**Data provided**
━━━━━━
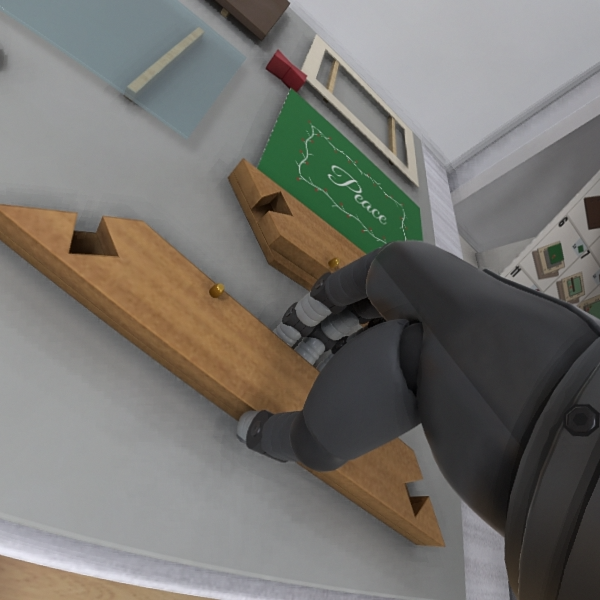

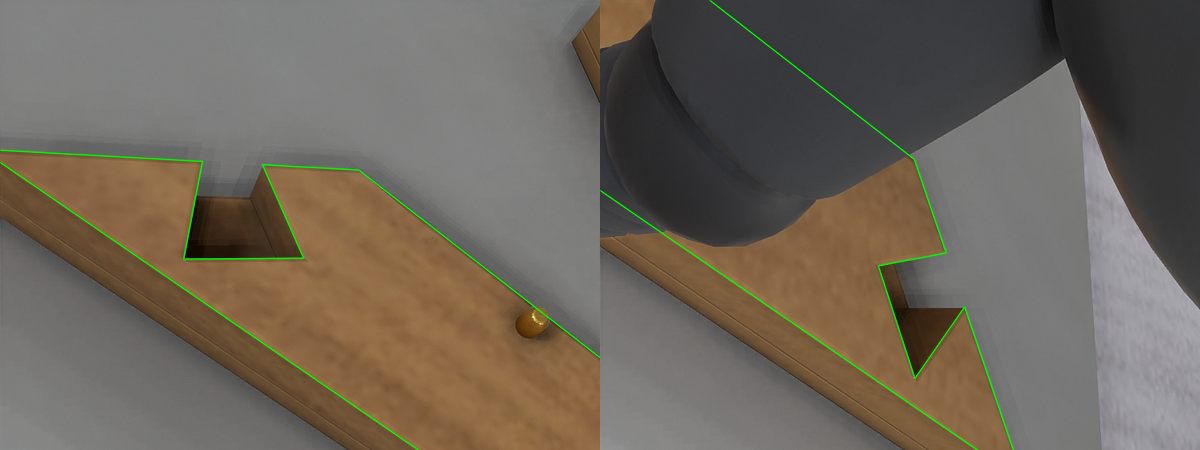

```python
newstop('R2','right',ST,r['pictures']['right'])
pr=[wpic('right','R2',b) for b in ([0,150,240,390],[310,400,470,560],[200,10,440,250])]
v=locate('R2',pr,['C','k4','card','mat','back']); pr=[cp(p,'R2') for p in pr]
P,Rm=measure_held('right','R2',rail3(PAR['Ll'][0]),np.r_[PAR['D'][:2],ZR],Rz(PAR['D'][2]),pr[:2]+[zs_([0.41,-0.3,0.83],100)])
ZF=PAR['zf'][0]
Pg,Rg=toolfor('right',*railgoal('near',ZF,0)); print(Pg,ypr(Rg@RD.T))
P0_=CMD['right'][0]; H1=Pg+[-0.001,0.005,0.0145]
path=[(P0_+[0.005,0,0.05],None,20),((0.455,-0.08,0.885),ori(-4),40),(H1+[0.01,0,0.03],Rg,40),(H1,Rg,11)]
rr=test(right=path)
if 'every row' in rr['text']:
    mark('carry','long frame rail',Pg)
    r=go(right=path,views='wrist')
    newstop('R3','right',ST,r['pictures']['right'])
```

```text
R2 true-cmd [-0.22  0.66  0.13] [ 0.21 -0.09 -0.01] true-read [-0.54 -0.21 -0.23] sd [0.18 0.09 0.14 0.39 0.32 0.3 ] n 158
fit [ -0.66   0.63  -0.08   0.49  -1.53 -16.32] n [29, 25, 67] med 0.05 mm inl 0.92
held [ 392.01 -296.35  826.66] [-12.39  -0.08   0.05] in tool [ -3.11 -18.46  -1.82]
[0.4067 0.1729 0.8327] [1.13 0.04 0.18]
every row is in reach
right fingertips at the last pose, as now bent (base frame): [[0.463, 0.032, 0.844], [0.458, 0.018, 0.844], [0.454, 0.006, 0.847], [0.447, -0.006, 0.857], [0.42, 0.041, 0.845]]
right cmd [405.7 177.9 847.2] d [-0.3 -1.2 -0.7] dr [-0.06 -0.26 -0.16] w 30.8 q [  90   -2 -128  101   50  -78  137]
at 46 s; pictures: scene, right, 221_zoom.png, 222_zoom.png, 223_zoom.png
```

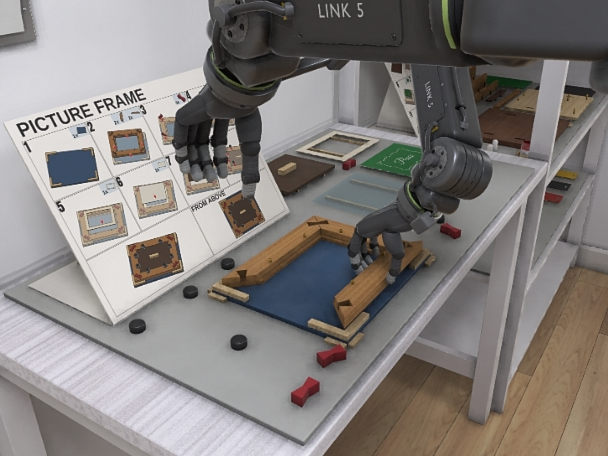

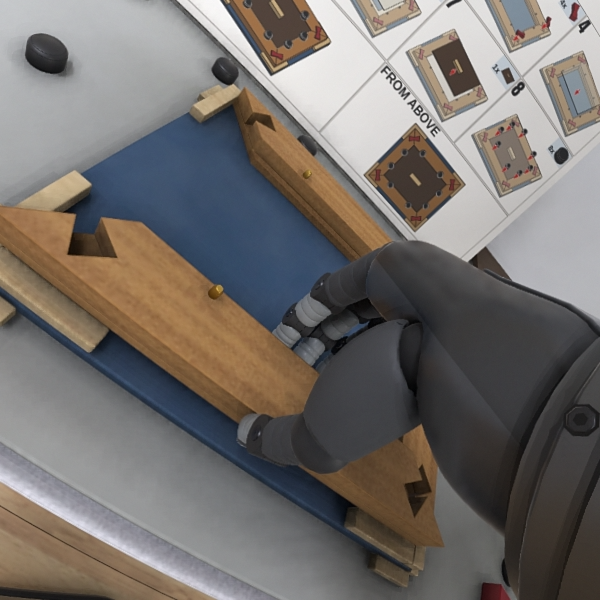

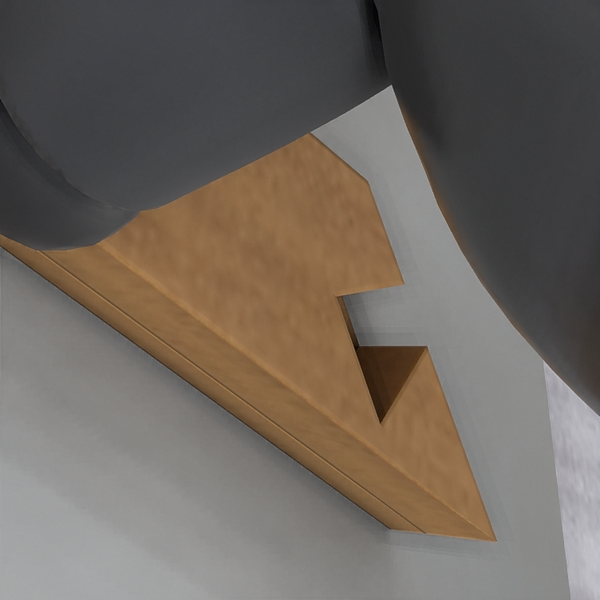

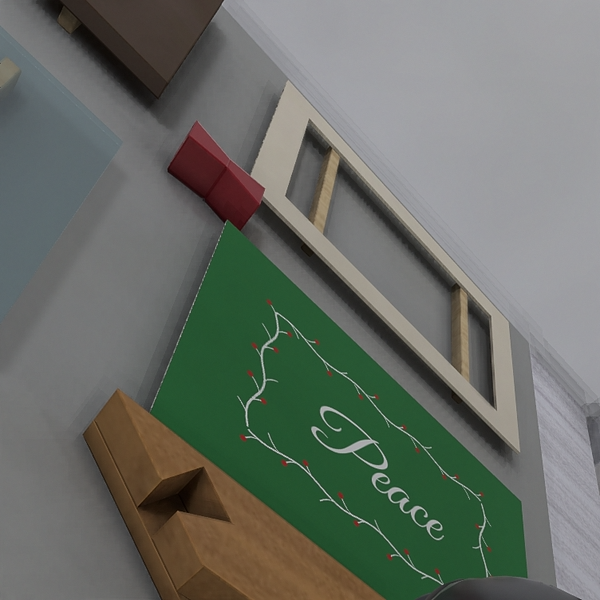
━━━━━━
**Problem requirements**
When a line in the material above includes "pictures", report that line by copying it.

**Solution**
newstop('R2','right',ST,r['pictures']['right'])
    newstop('R3','right',ST,r['pictures']['right'])
at 46 s; pictures: scene, right, 221_zoom.png, 222_zoom.png, 223_zoom.png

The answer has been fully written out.